I am trying to compute $$ \operatorname{argmin}_{z\in\mathbb R^n}\frac12\|z-x\|_2^2+\|z\|_2 $$ where $\|\cdot\|_2$ is the usual 2-norm.
By doing sub-differential with respect to $z$ and let it equal to 0, I got $$ z(1+1/\|z\|_2)=x $$ I am wondering is this all I can do? or could I future simplify it?
You are computing the prox-operator of the $\ell_2$-norm.
The Moreau decomposition formula expresses the prox-operator of a proper closed convex function $f$ in terms of the prox-operator of $f^*$, the convex conjugate of $f$: $$ \text{prox}_{f}(x) = x - \text{prox}_{f^*}(x). $$ If $f(x) = \| x \|$, where $\| \cdot \|$ is any norm on $\mathbb R^n$, then $f^*$ is the indicator function for the dual norm unit ball. It follows that the prox-operator of $f^*$ simply projects onto the dual norm unit ball. Hence, $$ \text{prox}_{\| \cdot \|}(x) = x - P_B(x), $$ where $B$ is the dual norm unit ball and $P_B(x)$ is the projection of $x$ onto $B$.

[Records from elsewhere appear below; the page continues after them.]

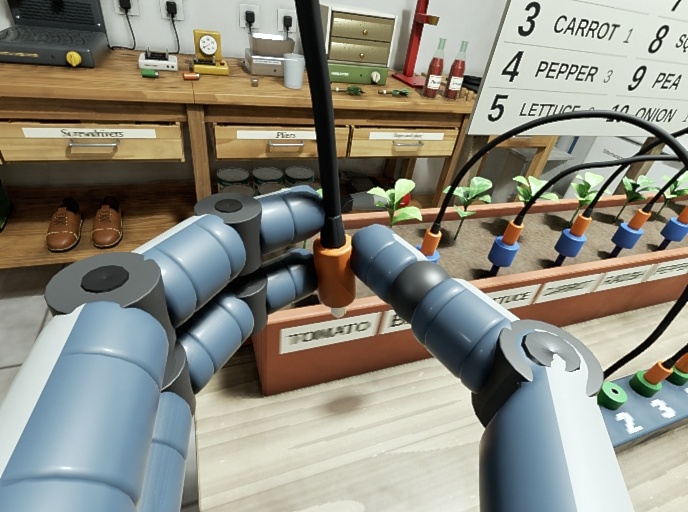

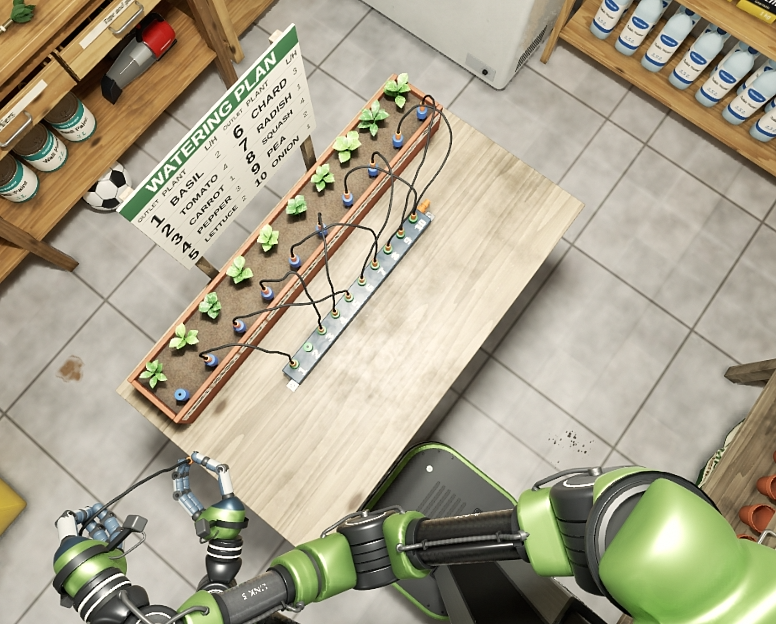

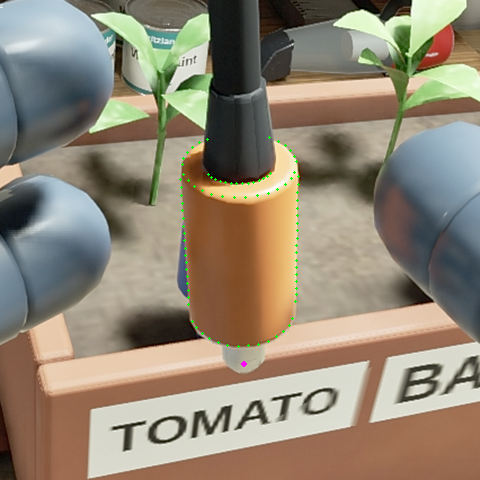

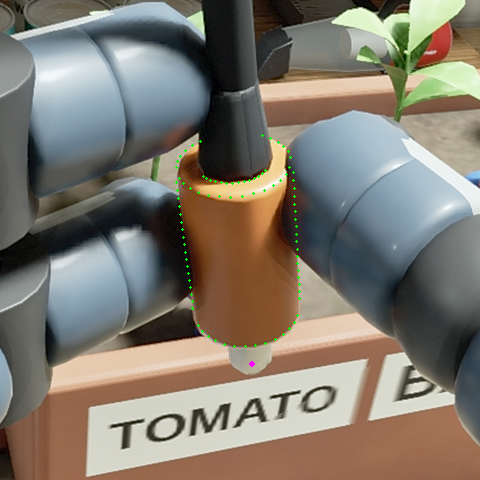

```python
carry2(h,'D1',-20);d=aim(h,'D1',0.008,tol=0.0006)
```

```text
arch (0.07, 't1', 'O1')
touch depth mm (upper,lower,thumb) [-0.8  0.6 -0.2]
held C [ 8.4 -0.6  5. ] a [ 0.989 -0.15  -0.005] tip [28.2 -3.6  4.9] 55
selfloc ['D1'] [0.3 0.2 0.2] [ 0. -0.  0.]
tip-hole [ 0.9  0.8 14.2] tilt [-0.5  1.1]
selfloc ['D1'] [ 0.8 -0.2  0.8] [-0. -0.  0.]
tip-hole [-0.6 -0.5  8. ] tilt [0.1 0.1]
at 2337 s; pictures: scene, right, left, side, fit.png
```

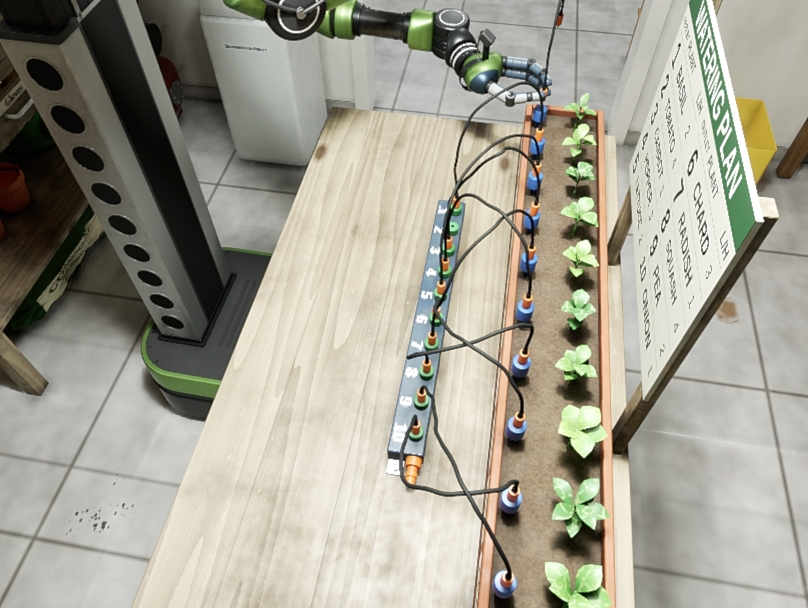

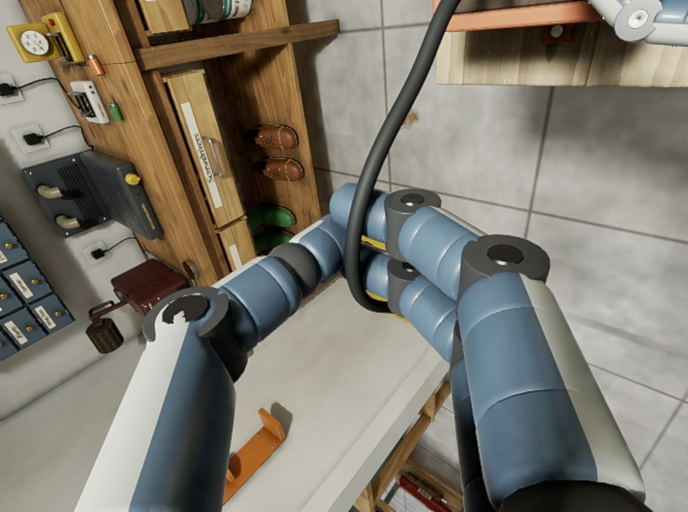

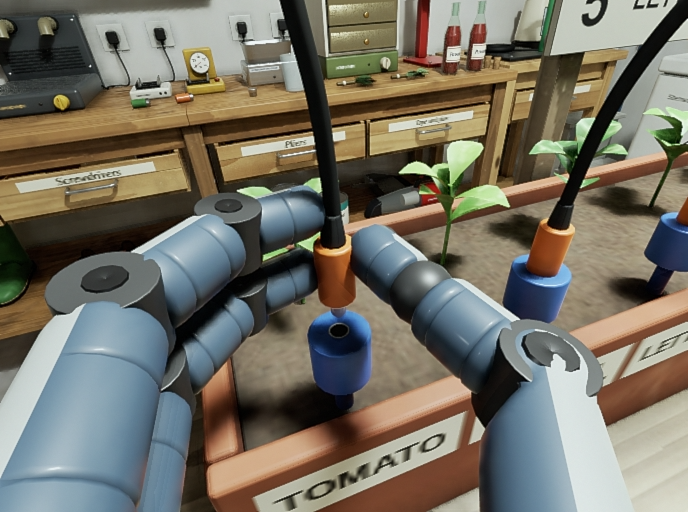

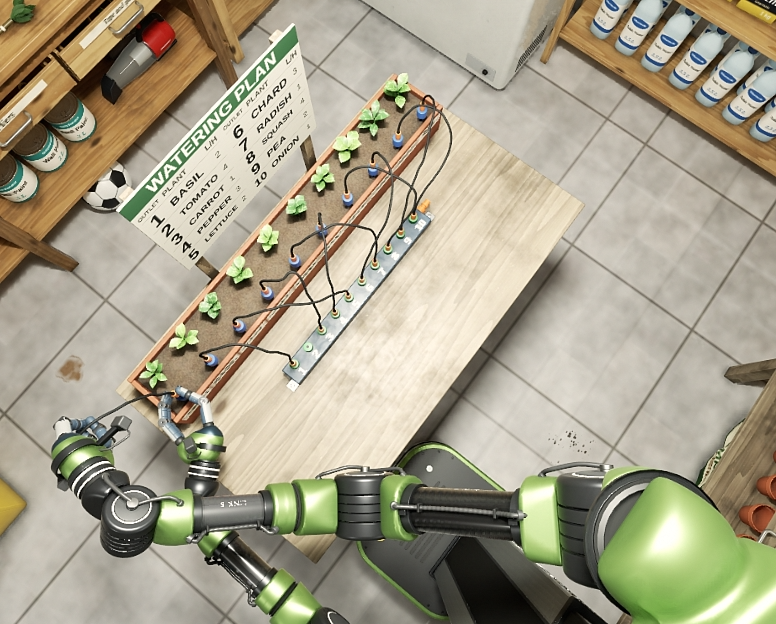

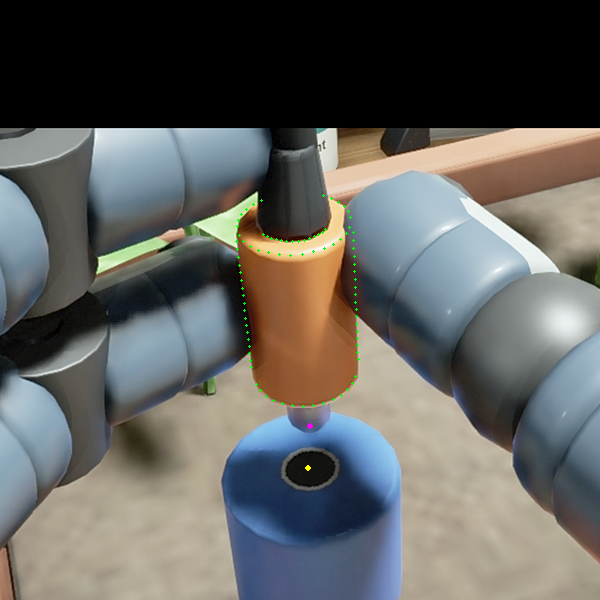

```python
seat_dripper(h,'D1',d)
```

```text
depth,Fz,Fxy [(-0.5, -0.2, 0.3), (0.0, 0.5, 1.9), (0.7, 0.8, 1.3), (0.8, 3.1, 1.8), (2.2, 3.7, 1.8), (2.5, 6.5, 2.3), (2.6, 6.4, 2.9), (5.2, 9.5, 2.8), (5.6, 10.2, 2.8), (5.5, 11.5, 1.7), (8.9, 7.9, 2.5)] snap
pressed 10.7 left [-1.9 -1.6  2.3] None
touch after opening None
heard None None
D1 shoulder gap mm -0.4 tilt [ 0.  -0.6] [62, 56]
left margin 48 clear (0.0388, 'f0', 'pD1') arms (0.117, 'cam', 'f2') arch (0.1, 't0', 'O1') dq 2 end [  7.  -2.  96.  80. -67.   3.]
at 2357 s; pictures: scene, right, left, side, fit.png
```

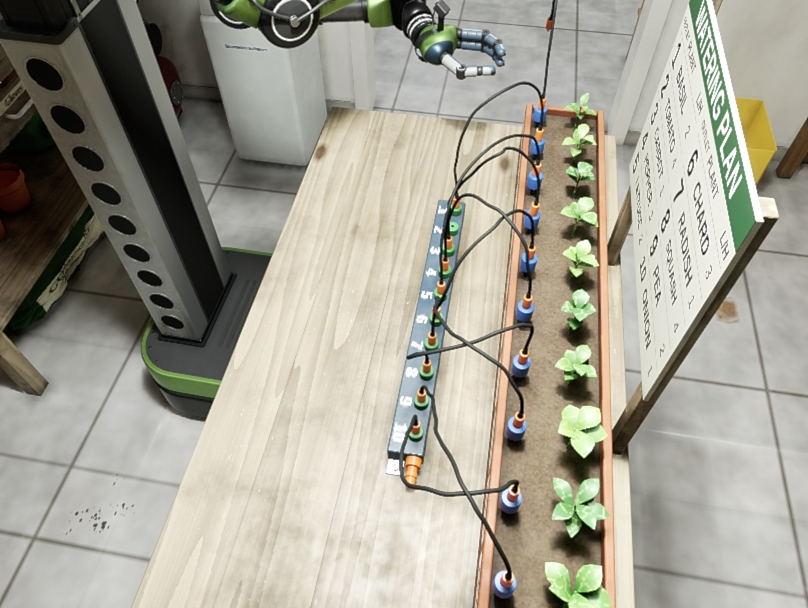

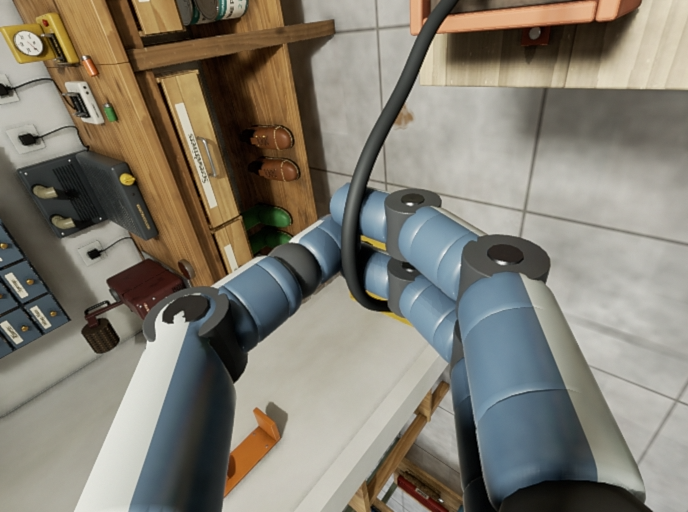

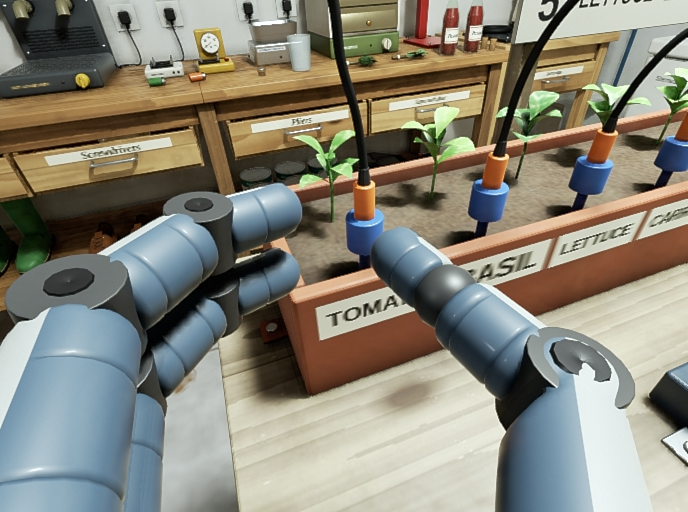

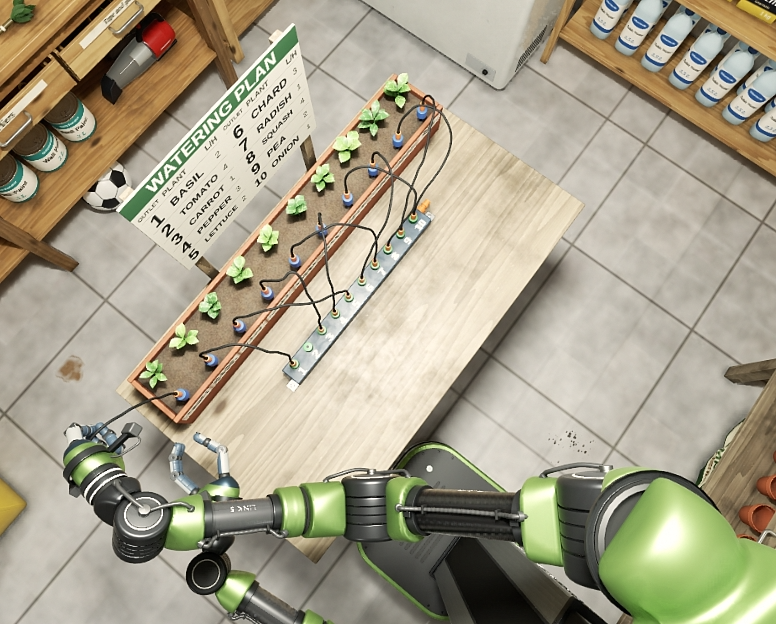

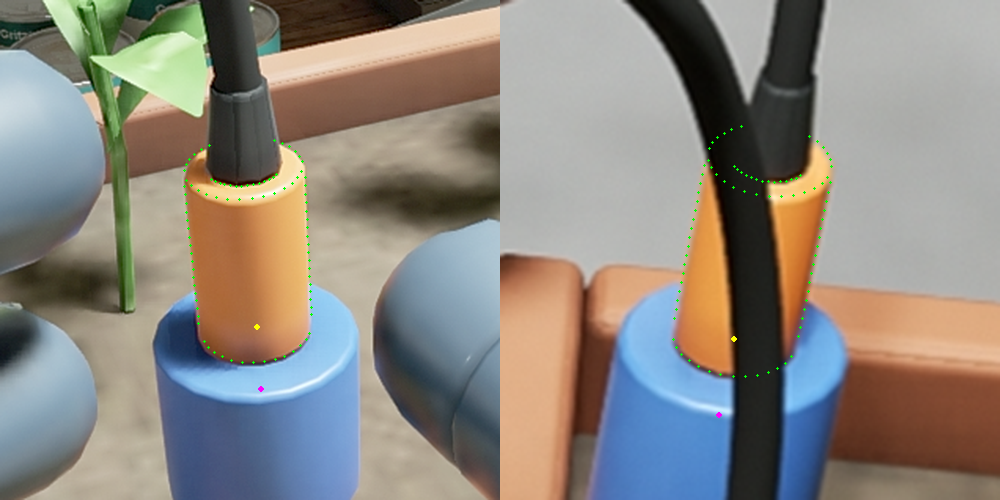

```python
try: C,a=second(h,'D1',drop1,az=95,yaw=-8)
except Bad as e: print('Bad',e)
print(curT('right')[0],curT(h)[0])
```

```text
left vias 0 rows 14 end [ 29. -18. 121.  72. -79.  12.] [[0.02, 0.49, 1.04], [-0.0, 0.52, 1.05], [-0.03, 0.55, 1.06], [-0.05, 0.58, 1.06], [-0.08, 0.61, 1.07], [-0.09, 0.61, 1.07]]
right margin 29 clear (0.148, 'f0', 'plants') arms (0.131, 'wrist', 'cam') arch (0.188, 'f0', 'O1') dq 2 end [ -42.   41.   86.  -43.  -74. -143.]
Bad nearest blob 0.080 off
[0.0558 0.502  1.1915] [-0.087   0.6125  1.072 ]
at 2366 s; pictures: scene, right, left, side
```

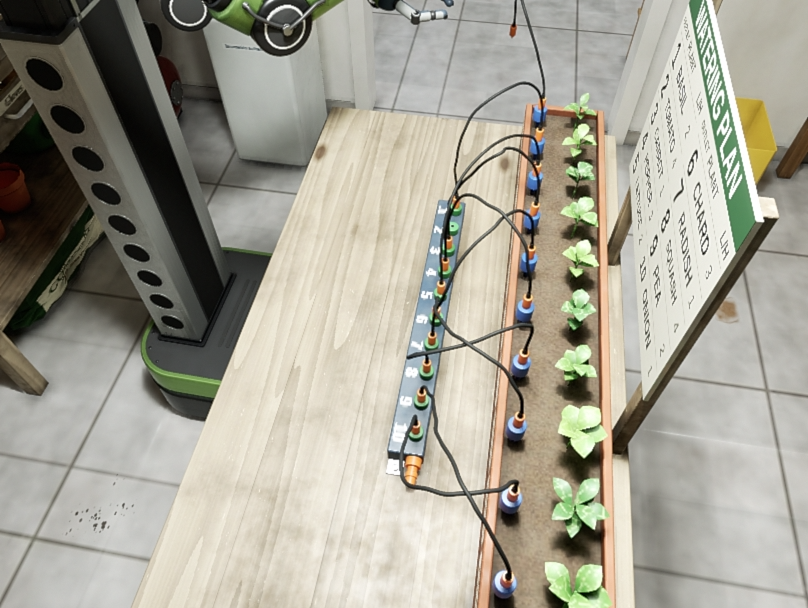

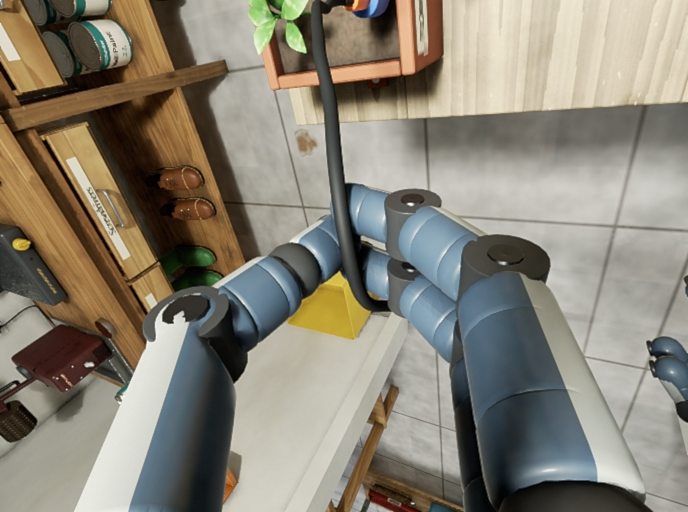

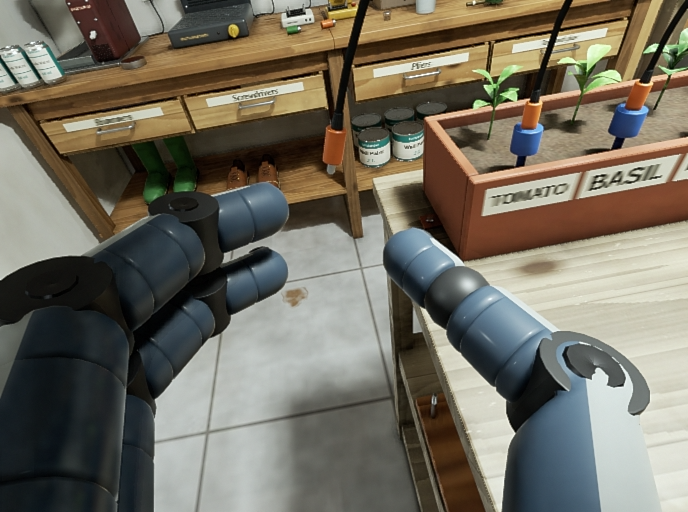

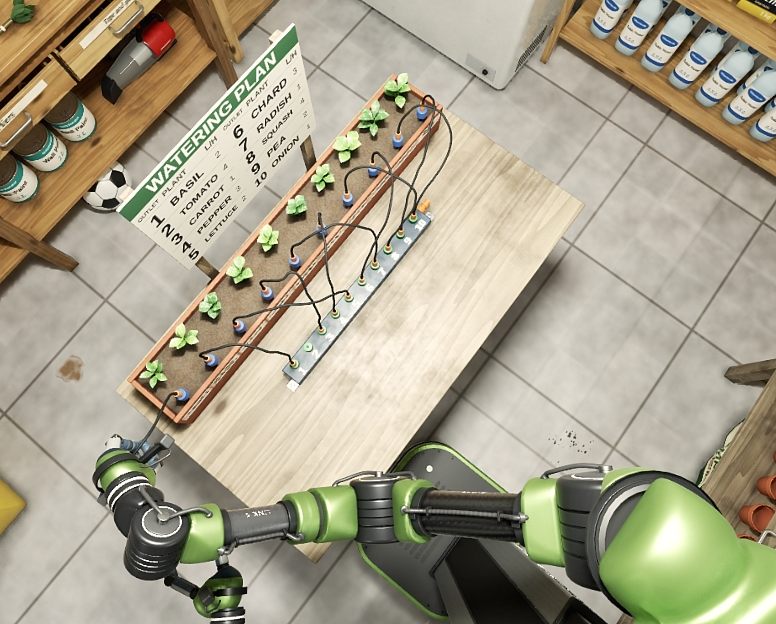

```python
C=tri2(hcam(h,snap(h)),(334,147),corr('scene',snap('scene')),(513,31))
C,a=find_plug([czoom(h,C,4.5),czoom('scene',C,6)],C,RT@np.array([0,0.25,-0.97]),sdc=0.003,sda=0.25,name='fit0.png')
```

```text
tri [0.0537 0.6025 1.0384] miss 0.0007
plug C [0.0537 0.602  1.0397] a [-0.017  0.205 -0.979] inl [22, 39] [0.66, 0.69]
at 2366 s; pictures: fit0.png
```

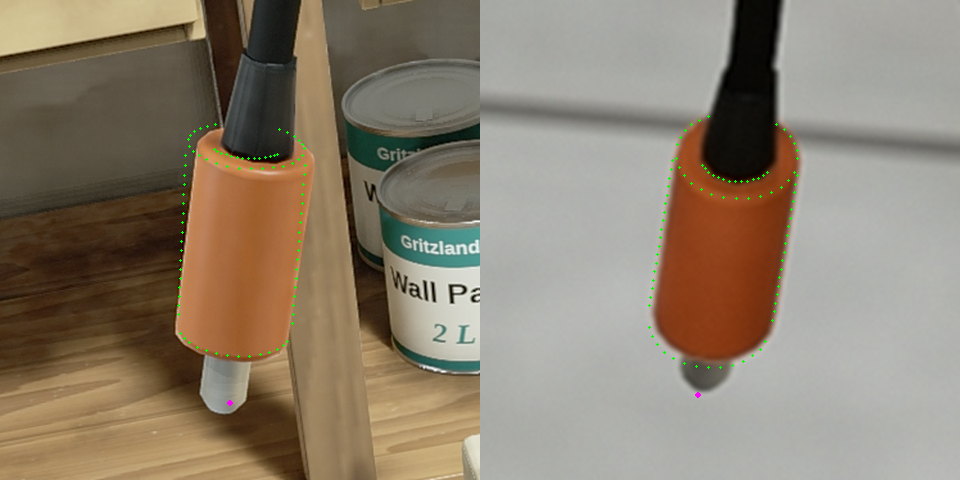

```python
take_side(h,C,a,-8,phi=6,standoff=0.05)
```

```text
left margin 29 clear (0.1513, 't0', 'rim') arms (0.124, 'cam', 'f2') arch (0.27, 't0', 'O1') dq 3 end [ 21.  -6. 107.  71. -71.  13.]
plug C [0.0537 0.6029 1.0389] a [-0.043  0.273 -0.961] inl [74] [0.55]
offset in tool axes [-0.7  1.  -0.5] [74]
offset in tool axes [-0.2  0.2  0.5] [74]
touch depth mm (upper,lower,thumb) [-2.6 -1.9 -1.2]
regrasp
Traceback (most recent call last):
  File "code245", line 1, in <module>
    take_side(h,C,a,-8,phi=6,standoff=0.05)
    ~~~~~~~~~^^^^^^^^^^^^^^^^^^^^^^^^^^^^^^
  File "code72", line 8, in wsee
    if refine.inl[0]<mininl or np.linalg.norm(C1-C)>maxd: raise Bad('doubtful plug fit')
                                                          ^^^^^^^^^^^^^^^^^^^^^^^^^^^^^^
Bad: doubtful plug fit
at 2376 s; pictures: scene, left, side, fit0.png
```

In the special case where $\| \cdot \|$ is the $\ell_2$-norm, $B$ is the $2$-norm unit ball (because the $\ell_2$-norm is self-dual) . So, $$ \text{prox}_{\| \cdot \|_2}(x) = x - P_B(x), $$ where $B = \{u \mid \| u \|_2 \leq 1\}$.
The prox-operator of the $\ell_2$-norm simply shrinks $x$ towards by origin by a distance of one unit.